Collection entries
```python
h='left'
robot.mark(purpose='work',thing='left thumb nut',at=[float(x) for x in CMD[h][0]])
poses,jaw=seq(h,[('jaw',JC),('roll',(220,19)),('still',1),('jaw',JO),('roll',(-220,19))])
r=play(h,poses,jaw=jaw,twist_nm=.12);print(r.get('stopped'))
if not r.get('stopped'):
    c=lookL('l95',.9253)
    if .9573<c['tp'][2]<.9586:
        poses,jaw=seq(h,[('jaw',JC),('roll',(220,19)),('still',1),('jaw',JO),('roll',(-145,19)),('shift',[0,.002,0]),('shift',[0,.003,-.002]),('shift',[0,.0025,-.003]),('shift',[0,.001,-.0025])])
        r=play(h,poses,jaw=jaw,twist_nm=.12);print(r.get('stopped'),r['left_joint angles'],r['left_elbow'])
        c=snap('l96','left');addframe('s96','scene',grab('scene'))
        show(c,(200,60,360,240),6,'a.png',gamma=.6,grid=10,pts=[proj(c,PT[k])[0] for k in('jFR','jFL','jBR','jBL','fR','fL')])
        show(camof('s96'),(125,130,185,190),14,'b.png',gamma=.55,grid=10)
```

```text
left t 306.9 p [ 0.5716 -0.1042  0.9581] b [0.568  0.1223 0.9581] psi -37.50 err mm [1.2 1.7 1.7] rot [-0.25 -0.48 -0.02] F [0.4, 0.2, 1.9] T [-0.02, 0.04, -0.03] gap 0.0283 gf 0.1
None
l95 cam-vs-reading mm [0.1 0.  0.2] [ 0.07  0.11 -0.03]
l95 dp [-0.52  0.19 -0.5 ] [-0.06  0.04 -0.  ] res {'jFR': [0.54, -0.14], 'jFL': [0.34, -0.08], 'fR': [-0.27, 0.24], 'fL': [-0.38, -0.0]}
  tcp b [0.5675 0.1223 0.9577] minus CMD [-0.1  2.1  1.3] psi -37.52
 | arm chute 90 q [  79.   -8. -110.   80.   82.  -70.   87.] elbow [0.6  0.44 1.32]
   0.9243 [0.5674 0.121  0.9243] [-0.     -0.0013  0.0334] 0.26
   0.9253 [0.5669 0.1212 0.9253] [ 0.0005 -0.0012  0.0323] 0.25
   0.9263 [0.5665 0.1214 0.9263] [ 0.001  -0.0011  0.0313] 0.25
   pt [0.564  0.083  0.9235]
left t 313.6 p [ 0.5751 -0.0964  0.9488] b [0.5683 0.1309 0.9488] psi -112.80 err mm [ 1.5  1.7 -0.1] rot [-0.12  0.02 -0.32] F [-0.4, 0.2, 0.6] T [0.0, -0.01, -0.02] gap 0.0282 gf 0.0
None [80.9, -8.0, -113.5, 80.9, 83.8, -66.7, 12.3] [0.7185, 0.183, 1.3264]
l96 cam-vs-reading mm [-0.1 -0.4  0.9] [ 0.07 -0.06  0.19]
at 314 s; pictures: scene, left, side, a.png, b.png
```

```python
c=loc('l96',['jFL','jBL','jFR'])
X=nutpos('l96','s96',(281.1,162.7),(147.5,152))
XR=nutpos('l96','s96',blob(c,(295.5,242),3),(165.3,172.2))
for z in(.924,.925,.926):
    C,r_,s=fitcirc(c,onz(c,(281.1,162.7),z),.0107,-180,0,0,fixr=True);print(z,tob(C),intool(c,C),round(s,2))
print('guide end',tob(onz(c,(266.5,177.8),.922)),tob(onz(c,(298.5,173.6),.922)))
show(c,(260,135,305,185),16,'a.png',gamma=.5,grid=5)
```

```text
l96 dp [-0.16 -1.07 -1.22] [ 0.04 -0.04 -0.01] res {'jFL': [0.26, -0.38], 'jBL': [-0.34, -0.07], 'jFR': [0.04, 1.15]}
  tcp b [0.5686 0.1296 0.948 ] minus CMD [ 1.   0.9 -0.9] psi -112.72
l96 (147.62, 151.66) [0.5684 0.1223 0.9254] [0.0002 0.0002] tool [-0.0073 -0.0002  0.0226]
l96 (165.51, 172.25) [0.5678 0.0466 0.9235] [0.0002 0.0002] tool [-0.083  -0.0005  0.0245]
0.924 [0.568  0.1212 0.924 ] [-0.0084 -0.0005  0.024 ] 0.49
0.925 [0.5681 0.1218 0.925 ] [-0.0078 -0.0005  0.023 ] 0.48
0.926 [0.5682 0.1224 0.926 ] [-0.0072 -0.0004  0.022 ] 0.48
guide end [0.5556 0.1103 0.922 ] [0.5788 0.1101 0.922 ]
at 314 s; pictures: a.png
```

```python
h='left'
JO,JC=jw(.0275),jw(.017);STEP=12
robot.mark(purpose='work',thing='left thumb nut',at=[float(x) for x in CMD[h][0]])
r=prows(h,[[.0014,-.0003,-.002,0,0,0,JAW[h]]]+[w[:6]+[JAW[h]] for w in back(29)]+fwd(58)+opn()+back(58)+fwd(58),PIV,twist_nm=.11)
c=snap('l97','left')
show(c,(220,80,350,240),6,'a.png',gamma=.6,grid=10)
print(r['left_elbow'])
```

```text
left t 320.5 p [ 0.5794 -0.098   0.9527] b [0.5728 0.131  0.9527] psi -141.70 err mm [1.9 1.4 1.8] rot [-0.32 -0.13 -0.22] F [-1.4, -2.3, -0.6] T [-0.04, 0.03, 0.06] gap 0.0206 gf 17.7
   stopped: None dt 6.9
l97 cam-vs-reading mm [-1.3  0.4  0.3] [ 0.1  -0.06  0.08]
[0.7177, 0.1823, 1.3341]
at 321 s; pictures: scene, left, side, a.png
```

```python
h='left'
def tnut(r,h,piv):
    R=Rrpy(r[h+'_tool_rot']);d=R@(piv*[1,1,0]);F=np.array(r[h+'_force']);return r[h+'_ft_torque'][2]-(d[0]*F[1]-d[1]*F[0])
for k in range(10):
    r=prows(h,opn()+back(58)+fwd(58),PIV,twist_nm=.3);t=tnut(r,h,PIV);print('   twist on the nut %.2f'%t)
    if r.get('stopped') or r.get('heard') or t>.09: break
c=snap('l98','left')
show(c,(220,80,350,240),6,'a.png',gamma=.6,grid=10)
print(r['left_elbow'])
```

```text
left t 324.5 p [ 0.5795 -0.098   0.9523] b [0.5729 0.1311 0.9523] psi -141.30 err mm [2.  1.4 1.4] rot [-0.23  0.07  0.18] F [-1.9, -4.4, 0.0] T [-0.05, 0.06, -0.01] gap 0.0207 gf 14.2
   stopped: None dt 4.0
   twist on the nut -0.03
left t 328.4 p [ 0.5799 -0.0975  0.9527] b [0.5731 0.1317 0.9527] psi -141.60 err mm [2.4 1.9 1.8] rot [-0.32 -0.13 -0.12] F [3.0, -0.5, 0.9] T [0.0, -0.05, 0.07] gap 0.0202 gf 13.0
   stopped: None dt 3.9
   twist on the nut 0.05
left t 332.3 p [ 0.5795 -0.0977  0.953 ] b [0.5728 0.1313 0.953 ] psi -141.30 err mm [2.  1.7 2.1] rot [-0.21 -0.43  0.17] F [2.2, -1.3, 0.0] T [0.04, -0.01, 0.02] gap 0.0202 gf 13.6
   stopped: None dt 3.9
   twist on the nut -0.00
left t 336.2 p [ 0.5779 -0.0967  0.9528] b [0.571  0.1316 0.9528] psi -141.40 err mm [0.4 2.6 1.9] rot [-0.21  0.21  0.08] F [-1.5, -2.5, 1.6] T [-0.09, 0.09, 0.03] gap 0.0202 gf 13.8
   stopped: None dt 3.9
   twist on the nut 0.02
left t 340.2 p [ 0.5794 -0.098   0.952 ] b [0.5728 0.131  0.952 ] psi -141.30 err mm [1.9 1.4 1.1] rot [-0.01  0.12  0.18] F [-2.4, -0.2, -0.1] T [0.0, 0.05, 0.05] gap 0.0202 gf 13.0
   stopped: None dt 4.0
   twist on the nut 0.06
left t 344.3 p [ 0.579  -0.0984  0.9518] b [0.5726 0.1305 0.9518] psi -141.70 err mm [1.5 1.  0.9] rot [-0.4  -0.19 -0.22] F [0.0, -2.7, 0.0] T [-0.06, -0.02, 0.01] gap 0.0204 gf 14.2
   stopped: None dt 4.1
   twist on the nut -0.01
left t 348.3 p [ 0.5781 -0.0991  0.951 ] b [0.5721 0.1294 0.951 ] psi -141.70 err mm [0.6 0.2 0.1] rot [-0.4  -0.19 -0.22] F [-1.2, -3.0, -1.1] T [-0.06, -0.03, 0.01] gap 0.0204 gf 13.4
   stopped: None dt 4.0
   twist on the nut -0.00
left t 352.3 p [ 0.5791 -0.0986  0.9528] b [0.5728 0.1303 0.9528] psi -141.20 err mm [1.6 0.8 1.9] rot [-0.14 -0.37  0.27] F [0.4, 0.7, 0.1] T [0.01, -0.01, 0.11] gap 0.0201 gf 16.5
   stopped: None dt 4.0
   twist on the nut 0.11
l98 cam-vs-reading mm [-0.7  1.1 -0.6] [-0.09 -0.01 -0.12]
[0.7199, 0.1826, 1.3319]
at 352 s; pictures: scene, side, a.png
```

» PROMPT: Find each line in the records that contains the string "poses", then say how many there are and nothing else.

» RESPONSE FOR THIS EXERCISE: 4